Either Democratic Alliance deputy leader Joe Seremane is a new South African who refuses to acknowledge race, or else he is an archetypical victim of apartheid crying out for sessions on black consciousness.
Seremane projects himself as one completely exhausted by the politics of race and who, therefore, will not debate whether the DA is doing enough to attract blacks to its ranks or should be concerned that it is losing so many.
Seremane says the irrelevance of race confronted him when, while he was imprisoned on Robben Island for Pan Africanist Congress activities, he received information that his sister was getting married to a white Dutchman.
“I reflected on my own rhetoric and said: ‘Joe, you want to cut the neck of every white person; and there is your sister who is going to have coloured children.’ I started thinking why the struggle should be about power and not about race.”
At the moment, it is not easy being Joe Seremane. As the only senior black in a party whose efforts to woo blacks have only resulted in recruits who have dumped it because of both their disillusionment and the attraction of better perks in the African National Congress, Seremane is considered an Uncle Tom by disgruntled former DA members.
Other blacks who have ditched the DA say he is a lame-duck deputy, who is constantly overruled by white juniors. And that mud sticks. You can see the lump in his throat.
“Our people are quick to marginalise and condemn fellow blacks but they do not show similar energies when they attack other races,” he says.
Seremane, who grew up in Randfontein in Gauteng, objects to discussing race numbers in the DA. When it is pointed out to him that the party can hardly hope to ascend into power if it does not actively lobby black support, Seremane says he does not understand why they must shoulder the blame.
“If the DA does not become a non-racial party, it will be because South Africans are refusing to deracialise politics. It will be because South Africans are still chained to their apartheid past. And, mark my works, 20 years down the line, we will have another race war.”
Should the DA look for a black leader to boost its credibility?

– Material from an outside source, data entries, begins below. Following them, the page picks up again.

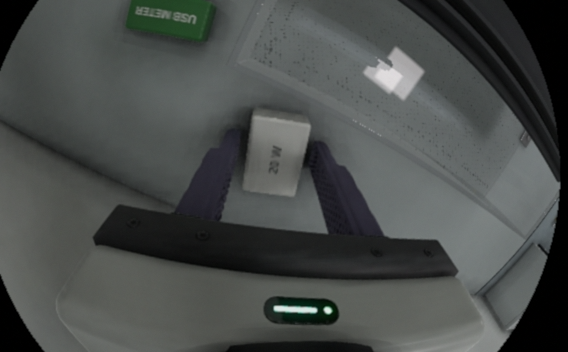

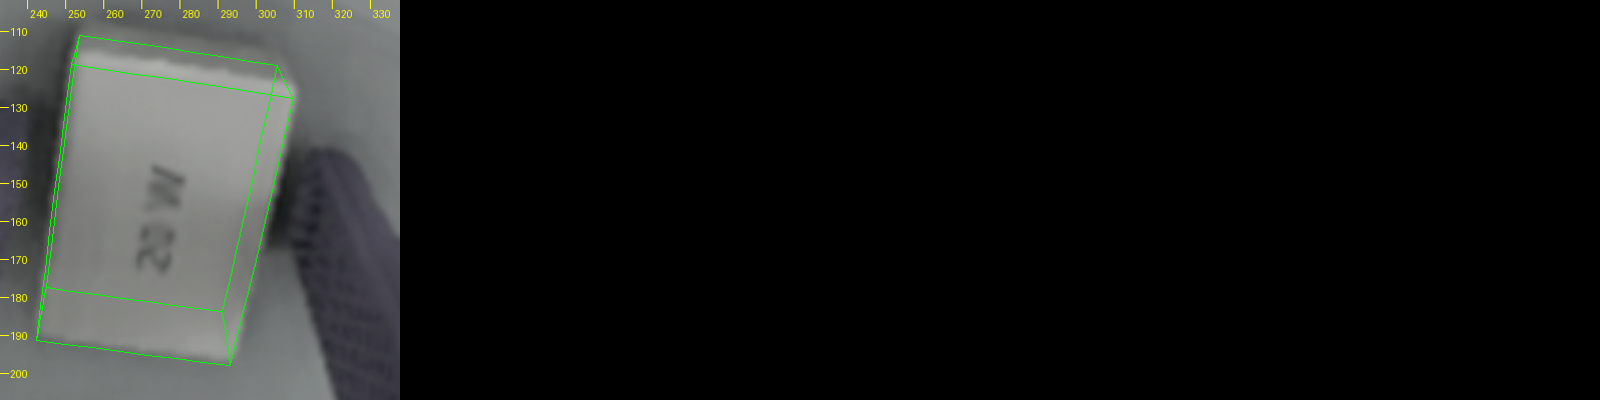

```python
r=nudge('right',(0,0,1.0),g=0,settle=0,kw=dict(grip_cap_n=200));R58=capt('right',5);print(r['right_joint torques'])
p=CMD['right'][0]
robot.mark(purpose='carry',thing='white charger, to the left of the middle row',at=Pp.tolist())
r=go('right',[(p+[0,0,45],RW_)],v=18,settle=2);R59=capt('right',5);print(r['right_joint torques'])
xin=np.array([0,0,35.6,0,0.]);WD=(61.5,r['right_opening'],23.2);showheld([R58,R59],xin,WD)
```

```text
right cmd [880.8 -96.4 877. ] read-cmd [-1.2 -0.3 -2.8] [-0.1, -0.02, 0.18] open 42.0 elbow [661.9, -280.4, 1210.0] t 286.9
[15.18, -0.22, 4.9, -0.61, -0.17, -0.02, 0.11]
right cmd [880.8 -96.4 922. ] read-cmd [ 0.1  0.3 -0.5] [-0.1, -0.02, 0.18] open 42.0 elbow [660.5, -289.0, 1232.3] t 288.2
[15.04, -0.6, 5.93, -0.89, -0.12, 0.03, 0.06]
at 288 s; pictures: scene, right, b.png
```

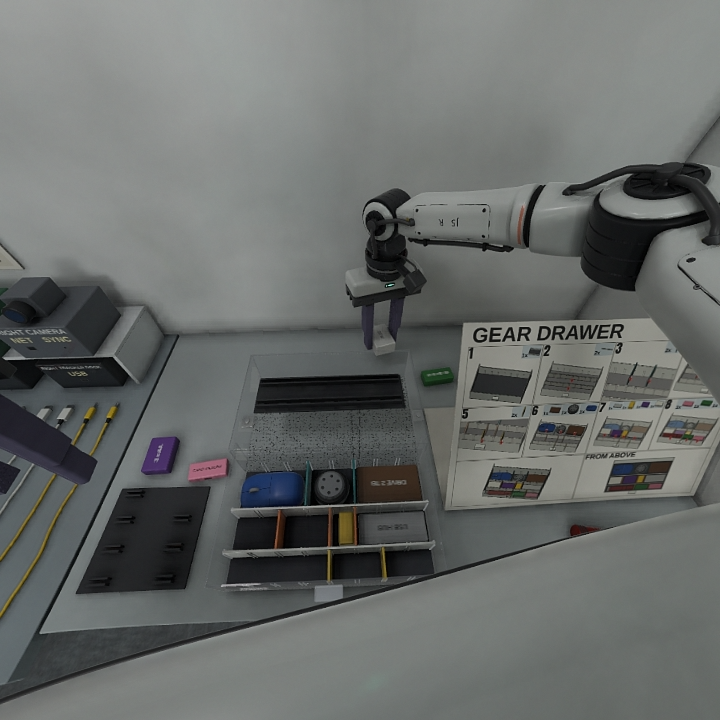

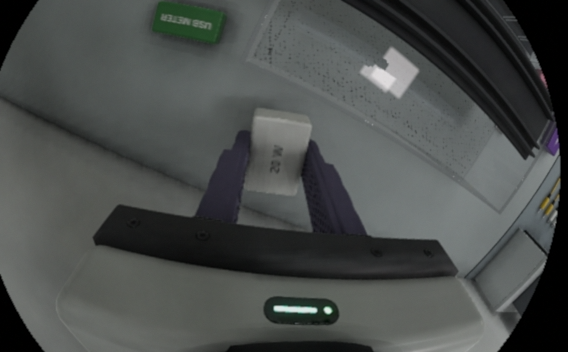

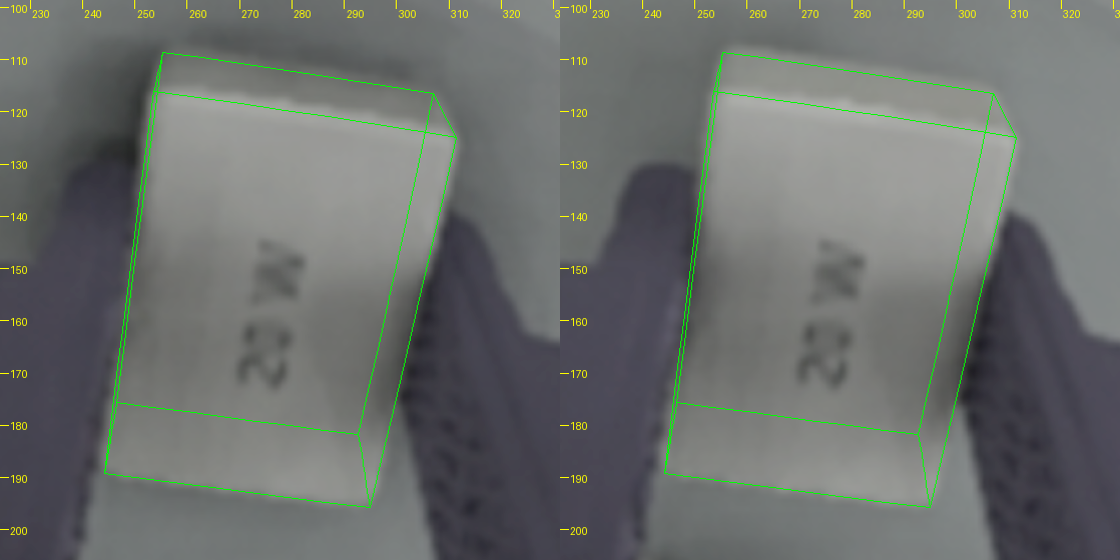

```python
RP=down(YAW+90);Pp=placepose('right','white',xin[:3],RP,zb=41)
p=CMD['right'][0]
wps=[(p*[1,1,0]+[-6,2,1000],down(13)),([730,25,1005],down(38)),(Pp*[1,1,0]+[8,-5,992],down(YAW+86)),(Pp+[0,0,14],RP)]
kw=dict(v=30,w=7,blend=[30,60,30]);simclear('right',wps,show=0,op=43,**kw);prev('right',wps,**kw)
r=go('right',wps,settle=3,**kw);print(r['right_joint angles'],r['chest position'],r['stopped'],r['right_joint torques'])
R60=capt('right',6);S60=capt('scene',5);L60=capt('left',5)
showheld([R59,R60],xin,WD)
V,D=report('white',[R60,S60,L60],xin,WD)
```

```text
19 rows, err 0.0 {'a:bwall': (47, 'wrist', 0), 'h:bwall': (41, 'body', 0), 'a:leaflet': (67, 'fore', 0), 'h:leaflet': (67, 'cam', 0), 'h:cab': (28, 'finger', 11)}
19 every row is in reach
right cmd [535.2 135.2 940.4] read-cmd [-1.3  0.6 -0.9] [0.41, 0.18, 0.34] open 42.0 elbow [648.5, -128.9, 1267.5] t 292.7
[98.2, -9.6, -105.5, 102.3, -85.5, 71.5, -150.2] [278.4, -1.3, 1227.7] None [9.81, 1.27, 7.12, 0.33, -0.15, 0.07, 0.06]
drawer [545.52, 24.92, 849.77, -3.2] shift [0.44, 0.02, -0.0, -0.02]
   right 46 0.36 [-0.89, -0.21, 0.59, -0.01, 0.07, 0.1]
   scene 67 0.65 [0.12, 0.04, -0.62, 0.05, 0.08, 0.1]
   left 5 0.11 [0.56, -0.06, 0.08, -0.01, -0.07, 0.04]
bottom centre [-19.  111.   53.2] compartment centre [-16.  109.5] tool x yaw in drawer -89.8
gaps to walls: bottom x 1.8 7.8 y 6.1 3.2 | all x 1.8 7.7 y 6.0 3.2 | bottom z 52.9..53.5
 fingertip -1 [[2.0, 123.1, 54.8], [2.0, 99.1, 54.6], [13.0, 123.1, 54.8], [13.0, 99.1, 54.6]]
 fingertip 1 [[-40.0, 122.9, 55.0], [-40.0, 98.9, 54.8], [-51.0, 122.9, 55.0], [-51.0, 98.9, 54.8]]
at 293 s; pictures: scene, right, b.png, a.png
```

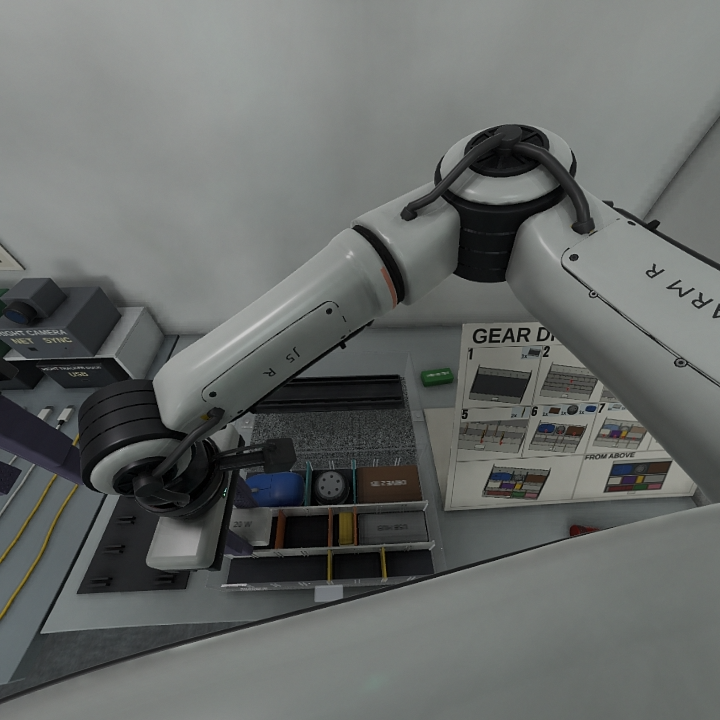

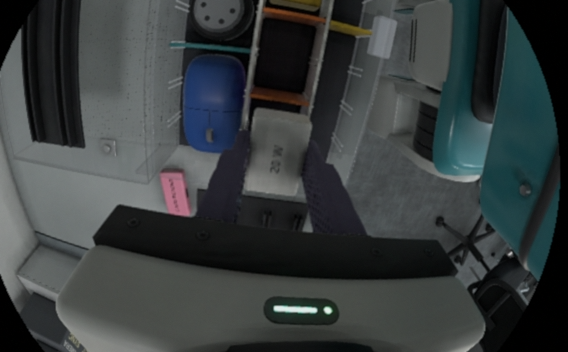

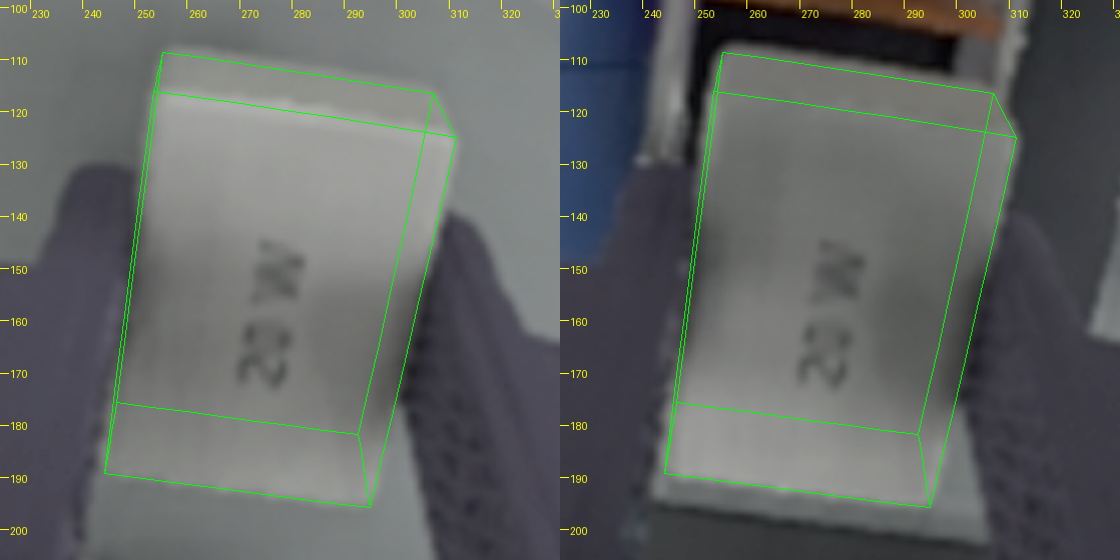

“Look, if current leader Tony Leon goes, he must leave because we have found a better leader. What they look like, I don’t care,” he adds.
Seremane says it is foolhardy to argue that the DA culture alienates new black recruits, arguing that every political party fights the same problem because of the previously divided South African society.
“The ANC is predominantly black and the DA perhaps too white, so the predominant culture will prevail.” Seremane then goes on to decry the lack of humanity among blacks towards each other, pointing to tribalism in the ANC, which he says has resulted in marginalisation of non-Xhosas in ANC offices and government positions.
“Don’t tell me about ubuntu when you can’t produce the remains of my brother,” he shouts.
Seremane’s brother, Timothy, a former Umkhonto weSizwe soldier, was killed by ANC commanders in Quatro, Luanda, Angola, after he was accused of being an apartheid spy in 1982.
But Seremane says it is not true that his brother’s death explains his hatred for the ANC. Seremane is himself a former member of the radical ANC Youth League of the 1950s. He then joined the militant PAC because it promised immediate mass action against white rule.
“The PAC answered many young people’s dream. We were tired of the ANC that made fiery speeches over the weekend but returned us to slave conditions on Monday.”
He was sentenced to five years for PAC activities, which he spent on Robben Island from 1963 to 1969. After that, he was banished to Mafikeng in Bophuthatswana because he was Tswana-speaking.
Seremane joined the Democratic Party in 1994 because he wanted strong opposition for the ANC.